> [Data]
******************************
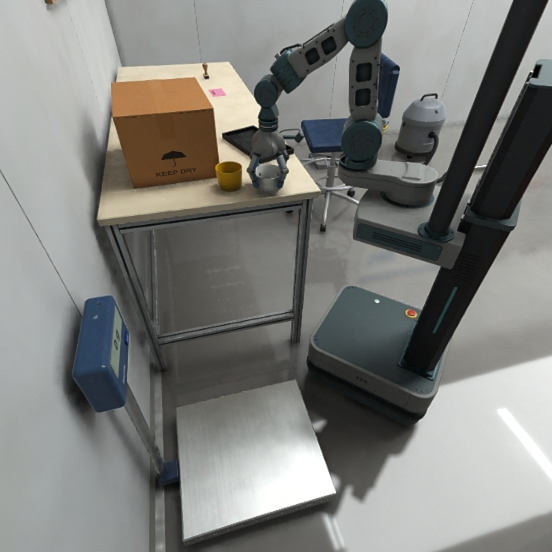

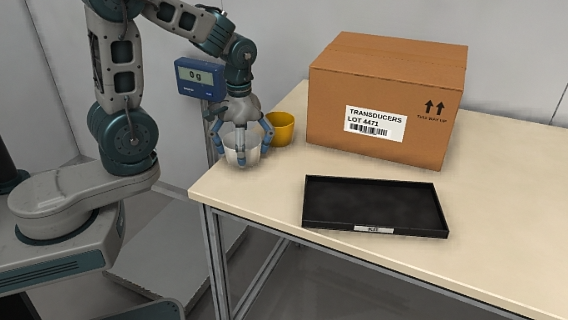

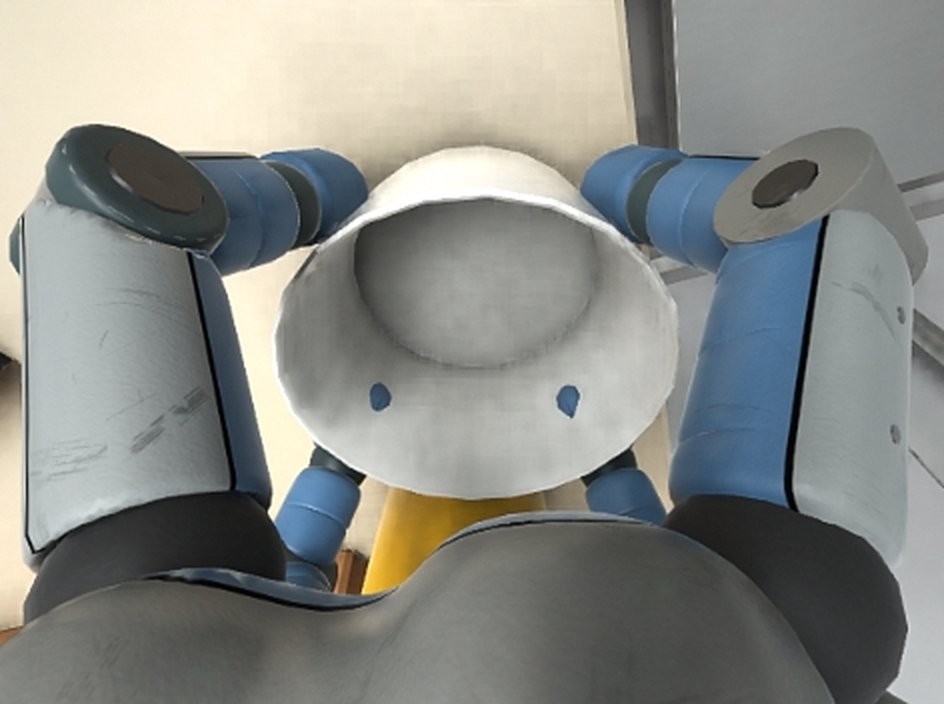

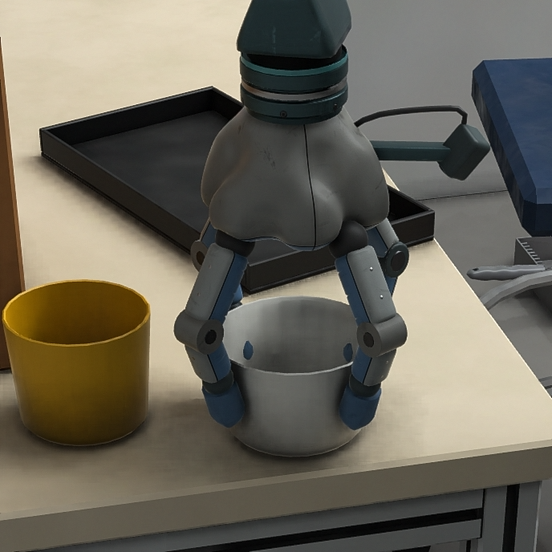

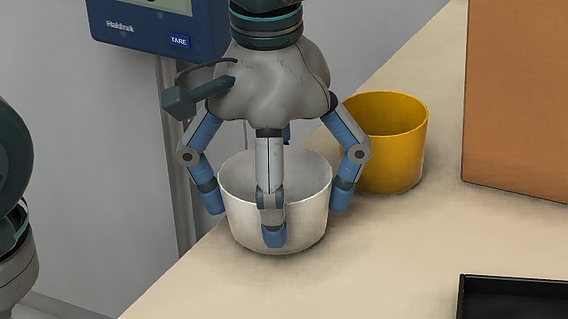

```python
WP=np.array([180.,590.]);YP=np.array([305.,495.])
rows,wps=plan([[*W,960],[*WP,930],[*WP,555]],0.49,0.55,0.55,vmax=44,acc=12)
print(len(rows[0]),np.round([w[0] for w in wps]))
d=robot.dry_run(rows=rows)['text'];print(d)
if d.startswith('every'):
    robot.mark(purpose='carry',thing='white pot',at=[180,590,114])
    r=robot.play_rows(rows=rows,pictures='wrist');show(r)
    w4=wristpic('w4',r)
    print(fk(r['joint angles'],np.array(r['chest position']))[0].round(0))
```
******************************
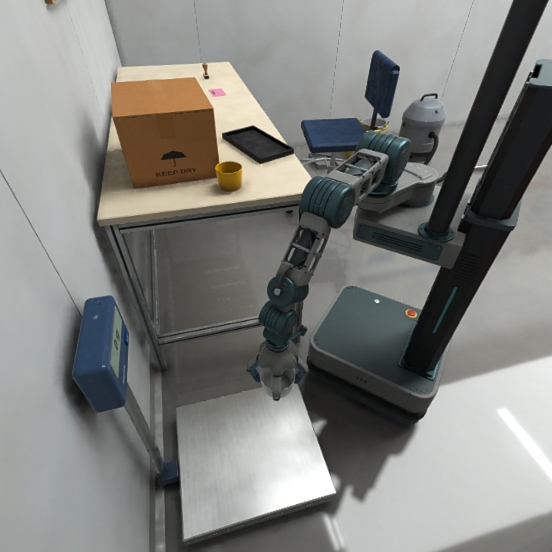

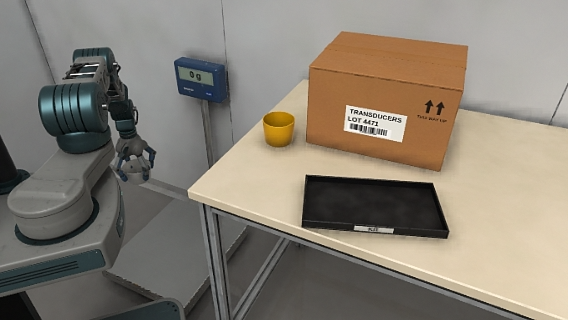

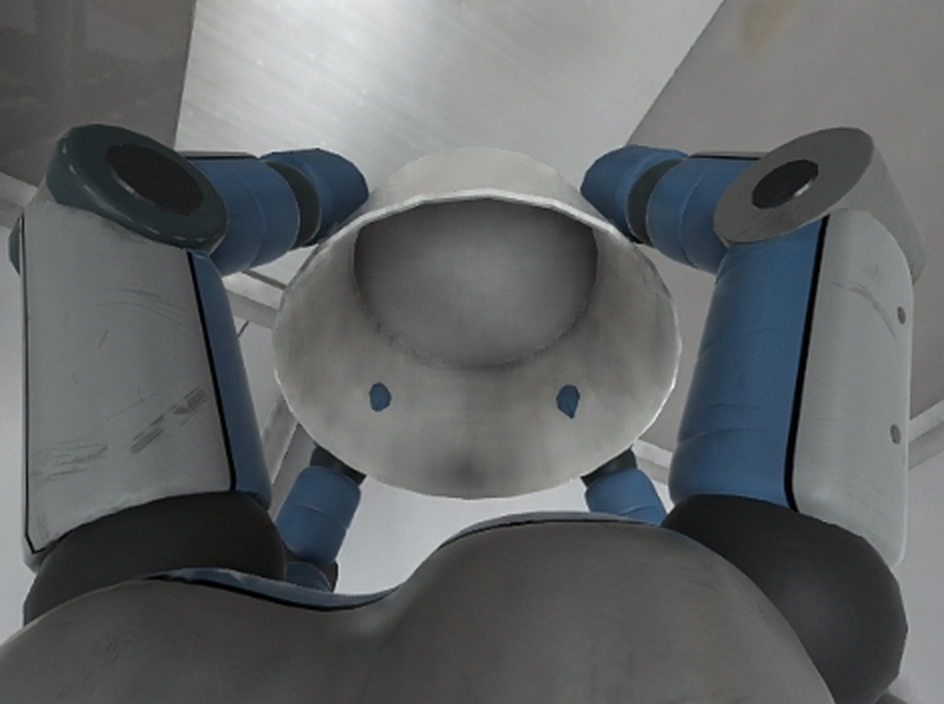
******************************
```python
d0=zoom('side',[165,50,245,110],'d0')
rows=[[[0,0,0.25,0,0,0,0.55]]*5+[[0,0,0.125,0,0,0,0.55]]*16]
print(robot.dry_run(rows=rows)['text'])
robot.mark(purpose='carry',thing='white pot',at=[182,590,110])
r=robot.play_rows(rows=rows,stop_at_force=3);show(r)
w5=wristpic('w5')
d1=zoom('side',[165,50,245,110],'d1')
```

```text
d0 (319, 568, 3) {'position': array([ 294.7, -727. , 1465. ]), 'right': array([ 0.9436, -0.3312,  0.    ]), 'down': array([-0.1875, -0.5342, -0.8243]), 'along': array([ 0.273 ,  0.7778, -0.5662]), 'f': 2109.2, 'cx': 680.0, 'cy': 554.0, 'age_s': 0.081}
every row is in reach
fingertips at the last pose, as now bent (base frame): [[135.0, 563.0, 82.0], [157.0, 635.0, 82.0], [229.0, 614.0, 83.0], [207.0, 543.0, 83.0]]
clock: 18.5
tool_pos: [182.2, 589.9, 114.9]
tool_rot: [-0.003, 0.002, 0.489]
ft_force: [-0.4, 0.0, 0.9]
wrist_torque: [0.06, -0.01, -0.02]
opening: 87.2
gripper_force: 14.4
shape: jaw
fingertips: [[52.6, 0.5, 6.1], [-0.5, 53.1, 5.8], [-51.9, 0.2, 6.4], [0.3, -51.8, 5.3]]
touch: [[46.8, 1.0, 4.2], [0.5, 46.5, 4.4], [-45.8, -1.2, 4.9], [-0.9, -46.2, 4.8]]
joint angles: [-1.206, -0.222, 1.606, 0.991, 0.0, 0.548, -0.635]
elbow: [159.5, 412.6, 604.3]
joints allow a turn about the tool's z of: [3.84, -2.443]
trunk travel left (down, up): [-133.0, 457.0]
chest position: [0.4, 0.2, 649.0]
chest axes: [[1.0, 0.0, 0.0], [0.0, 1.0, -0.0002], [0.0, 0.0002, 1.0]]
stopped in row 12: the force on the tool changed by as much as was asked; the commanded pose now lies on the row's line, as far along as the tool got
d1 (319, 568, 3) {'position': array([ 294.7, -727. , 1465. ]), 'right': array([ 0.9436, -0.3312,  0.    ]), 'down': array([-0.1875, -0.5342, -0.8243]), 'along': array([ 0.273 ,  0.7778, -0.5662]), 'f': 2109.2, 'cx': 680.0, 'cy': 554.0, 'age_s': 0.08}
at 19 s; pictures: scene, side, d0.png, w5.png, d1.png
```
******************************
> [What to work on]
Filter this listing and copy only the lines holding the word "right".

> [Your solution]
d0 (319, 568, 3) {'position': array([ 294.7, -727. , 1465. ]), 'right': array([ 0.9436, -0.3312,  0.    ]), 'down': array([-0.1875, -0.5342, -0.8243]), 'along': array([ 0.273 ,  0.7778, -0.5662]), 'f': 2109.2, 'cx': 680.0, 'cy': 554.0, 'age_s': 0.081}
d1 (319, 568, 3) {'position': array([ 294.7, -727. , 1465. ]), 'right': array([ 0.9436, -0.3312,  0.    ]), 'down': array([-0.1875, -0.5342, -0.8243]), 'along': array([ 0.273 ,  0.7778, -0.5662]), 'f': 2109.2, 'cx': 680.0, 'cy': 554.0, 'age_s': 0.08}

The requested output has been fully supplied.